Parmi les recommandations les plus courantes en ce qui concerne la préparation pour un ultramarathon en sentier, l’une dicte de reproduire en entraînement la spécificité du parcours de la compétition. Consultez un guide ou un ouvrage quelconque sur la course en sentier, demandez l’avis à un ultramarathonien expérimenté, et le conseil suivant émergera du lot à coup sûr : pour réussir un ultramarathon, il est important de s’entraîner le plus souvent possible en montées et en descentes, idéalement sur des sentiers.

Les bienfaits et les avantages de l’entraînement en côtes sont certes nombreux et touchent divers aspects de la pratique de la course à pied. Mais lorsque l’objectif du coureur est d’abord et avant tout de parvenir au fil d’arrivée de son ultramarathon – ce qui est d’ailleurs le cas pour la très vaste majorité des participants – l’entraînement en montées et en descentes est-il aussi indispensable que les coureurs, experts, guides et ouvrages le pensent, l’affirment ou le laissent croire?

J’ai récemment participé à un ultramarathon en sentier qui m’a amené à remettre en question ce point de vue, en l’occurrence l’épreuve de 115 kilomètres du Madeira Island Ultra-Trail (MIUT), une compétition qui se déroule sur l’île de Madère et qui fait partie du circuit de l’Ultra-Trail World Tour.

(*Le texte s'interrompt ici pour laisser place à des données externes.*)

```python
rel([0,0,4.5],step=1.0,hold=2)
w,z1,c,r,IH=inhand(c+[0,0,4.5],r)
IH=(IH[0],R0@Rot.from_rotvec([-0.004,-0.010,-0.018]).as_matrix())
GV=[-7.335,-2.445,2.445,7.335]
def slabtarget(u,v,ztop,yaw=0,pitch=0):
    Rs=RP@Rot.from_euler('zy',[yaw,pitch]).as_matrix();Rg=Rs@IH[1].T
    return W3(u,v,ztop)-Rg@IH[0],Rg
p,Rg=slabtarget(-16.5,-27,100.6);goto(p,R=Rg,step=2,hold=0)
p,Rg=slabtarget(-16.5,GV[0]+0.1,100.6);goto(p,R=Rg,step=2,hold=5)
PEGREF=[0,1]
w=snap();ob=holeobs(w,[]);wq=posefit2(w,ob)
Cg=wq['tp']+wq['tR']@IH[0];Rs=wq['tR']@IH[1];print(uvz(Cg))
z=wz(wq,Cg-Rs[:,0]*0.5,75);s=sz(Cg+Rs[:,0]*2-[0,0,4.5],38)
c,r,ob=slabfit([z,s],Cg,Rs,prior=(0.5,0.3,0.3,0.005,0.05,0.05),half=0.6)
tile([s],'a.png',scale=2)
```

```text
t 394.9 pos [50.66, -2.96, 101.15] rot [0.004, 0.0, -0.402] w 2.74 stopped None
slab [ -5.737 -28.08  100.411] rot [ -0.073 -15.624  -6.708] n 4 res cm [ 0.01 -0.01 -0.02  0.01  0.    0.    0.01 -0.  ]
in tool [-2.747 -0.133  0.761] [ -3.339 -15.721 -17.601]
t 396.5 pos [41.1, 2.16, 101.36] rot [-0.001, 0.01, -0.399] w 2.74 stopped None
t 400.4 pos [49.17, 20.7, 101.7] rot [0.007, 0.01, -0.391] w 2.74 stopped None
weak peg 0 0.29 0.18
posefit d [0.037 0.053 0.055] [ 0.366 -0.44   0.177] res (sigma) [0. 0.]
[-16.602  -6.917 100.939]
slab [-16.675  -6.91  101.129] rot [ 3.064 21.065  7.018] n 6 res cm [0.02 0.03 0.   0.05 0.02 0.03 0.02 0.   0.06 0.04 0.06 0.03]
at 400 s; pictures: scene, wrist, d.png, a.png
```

Lors des semaines et des mois qui ont précédé ma participation au MIUT, il m’est arrivé de douter de ma capacité à franchir le fil d’arrivée de cette compétition. La distance à couvrir en tant que telle ne me préoccupait pas; j’avais déjà parcouru cette distance en compétition, et même plus, et je tenais pour acquise ma capacité à y parvenir de nouveau. Mes craintes et mes doutes résidaient plutôt dans le dénivelé de l’épreuve : 7115 mètres de dénivelé positif et 7135 mètres de dénivelé négatif.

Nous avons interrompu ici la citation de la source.